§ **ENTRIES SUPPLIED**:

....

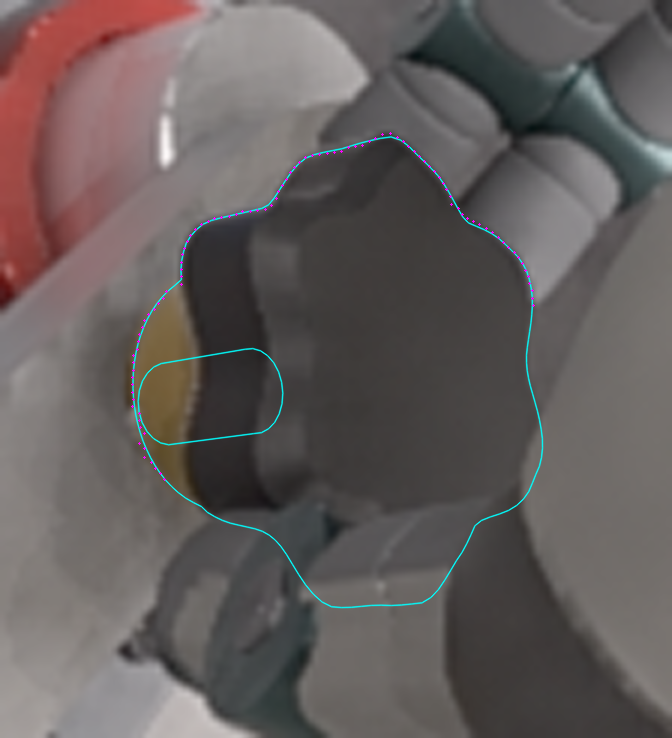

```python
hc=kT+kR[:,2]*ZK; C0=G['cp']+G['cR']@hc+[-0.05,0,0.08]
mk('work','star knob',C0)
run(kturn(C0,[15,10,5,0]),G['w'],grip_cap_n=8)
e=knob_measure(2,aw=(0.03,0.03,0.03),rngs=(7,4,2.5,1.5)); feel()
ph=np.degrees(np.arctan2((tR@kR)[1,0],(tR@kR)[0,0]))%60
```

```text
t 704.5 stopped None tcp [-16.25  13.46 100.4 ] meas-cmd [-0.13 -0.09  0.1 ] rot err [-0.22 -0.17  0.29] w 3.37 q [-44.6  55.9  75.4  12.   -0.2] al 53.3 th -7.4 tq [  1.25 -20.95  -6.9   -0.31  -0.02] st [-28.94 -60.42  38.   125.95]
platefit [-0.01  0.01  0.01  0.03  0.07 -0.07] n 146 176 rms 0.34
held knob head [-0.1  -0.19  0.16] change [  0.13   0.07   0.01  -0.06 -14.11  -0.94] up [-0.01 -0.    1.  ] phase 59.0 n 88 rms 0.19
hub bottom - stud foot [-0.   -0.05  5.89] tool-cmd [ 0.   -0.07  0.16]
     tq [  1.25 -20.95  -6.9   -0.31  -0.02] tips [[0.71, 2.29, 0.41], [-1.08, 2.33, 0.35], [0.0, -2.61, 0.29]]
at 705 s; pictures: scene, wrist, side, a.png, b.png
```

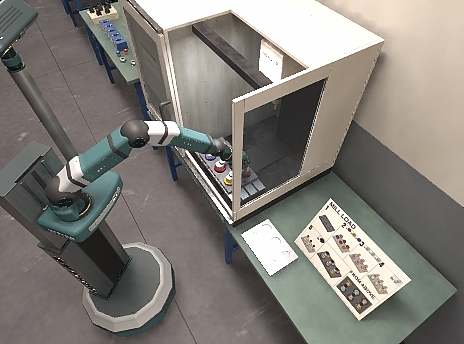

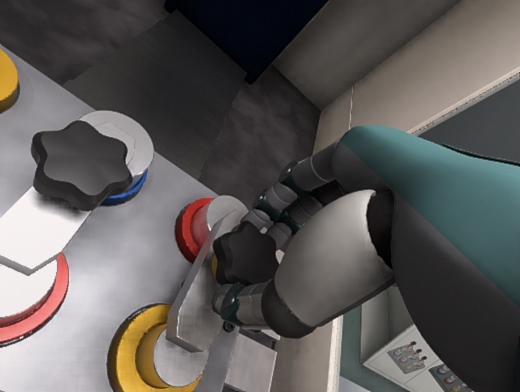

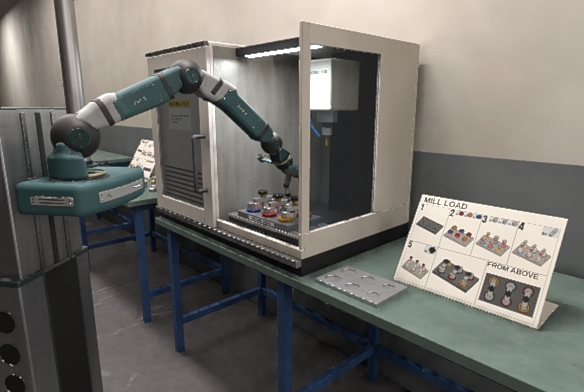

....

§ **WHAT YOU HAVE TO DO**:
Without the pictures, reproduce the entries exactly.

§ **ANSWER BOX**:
```python
hc=kT+kR[:,2]*ZK; C0=G['cp']+G['cR']@hc+[-0.05,0,0.08]
mk('work','star knob',C0)
run(kturn(C0,[15,10,5,0]),G['w'],grip_cap_n=8)
e=knob_measure(2,aw=(0.03,0.03,0.03),rngs=(7,4,2.5,1.5)); feel()
ph=np.degrees(np.arctan2((tR@kR)[1,0],(tR@kR)[0,0]))%60
```

```text
t 704.5 stopped None tcp [-16.25  13.46 100.4 ] meas-cmd [-0.13 -0.09  0.1 ] rot err [-0.22 -0.17  0.29] w 3.37 q [-44.6  55.9  75.4  12.   -0.2] al 53.3 th -7.4 tq [  1.25 -20.95  -6.9   -0.31  -0.02] st [-28.94 -60.42  38.   125.95]
platefit [-0.01  0.01  0.01  0.03  0.07 -0.07] n 146 176 rms 0.34
held knob head [-0.1  -0.19  0.16] change [  0.13   0.07   0.01  -0.06 -14.11  -0.94] up [-0.01 -0.    1.  ] phase 59.0 n 88 rms 0.19
hub bottom - stud foot [-0.   -0.05  5.89] tool-cmd [ 0.   -0.07  0.16]
     tq [  1.25 -20.95  -6.9   -0.31  -0.02] tips [[0.71, 2.29, 0.41], [-1.08, 2.33, 0.35], [0.0, -2.61, 0.29]]
at 705 s; pictures: scene, wrist, side, a.png, b.png
```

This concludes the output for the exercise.